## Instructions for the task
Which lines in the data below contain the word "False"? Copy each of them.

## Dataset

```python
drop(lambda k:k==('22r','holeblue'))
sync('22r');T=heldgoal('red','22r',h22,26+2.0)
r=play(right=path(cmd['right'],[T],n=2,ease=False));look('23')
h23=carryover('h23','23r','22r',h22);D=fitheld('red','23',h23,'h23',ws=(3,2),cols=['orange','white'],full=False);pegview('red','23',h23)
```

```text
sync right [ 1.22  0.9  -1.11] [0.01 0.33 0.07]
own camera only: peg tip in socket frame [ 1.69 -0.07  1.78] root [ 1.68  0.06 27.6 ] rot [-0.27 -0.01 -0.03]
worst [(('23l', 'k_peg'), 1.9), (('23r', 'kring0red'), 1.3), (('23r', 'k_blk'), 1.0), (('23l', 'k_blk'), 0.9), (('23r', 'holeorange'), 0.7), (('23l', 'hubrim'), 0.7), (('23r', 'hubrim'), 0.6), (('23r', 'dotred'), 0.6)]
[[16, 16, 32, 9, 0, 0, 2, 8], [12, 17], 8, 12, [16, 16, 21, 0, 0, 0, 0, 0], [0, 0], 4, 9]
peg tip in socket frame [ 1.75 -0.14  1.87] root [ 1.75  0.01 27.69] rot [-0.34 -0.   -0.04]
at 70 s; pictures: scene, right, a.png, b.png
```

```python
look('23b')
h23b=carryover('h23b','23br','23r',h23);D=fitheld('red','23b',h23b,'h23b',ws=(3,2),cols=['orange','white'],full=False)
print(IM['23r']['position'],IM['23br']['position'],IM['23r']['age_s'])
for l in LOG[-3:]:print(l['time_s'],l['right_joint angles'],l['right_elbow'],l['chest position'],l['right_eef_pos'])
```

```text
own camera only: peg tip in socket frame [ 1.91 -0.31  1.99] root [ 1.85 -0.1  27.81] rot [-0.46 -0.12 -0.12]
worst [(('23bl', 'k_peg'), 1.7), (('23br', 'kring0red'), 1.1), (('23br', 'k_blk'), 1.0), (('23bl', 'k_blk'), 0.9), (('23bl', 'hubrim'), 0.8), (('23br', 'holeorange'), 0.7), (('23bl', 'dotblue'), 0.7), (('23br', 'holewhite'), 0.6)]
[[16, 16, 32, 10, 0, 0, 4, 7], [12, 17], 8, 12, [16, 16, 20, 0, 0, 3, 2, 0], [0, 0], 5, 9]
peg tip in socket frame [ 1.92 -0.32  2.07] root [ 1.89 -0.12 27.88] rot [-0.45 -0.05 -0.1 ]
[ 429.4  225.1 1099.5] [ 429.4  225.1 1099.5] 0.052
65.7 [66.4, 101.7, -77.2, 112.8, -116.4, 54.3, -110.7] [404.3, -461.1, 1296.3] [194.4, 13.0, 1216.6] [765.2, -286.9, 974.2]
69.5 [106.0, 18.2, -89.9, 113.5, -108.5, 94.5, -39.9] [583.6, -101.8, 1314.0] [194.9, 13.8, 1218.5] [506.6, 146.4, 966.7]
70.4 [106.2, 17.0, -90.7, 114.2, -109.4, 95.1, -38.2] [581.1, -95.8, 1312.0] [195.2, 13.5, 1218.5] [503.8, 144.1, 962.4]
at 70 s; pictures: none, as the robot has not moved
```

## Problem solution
r=play(right=path(cmd['right'],[T],n=2,ease=False));look('23')
h23=carryover('h23','23r','22r',h22);D=fitheld('red','23',h23,'h23',ws=(3,2),cols=['orange','white'],full=False);pegview('red','23',h23)
h23b=carryover('h23b','23br','23r',h23);D=fitheld('red','23b',h23b,'h23b',ws=(3,2),cols=['orange','white'],full=False)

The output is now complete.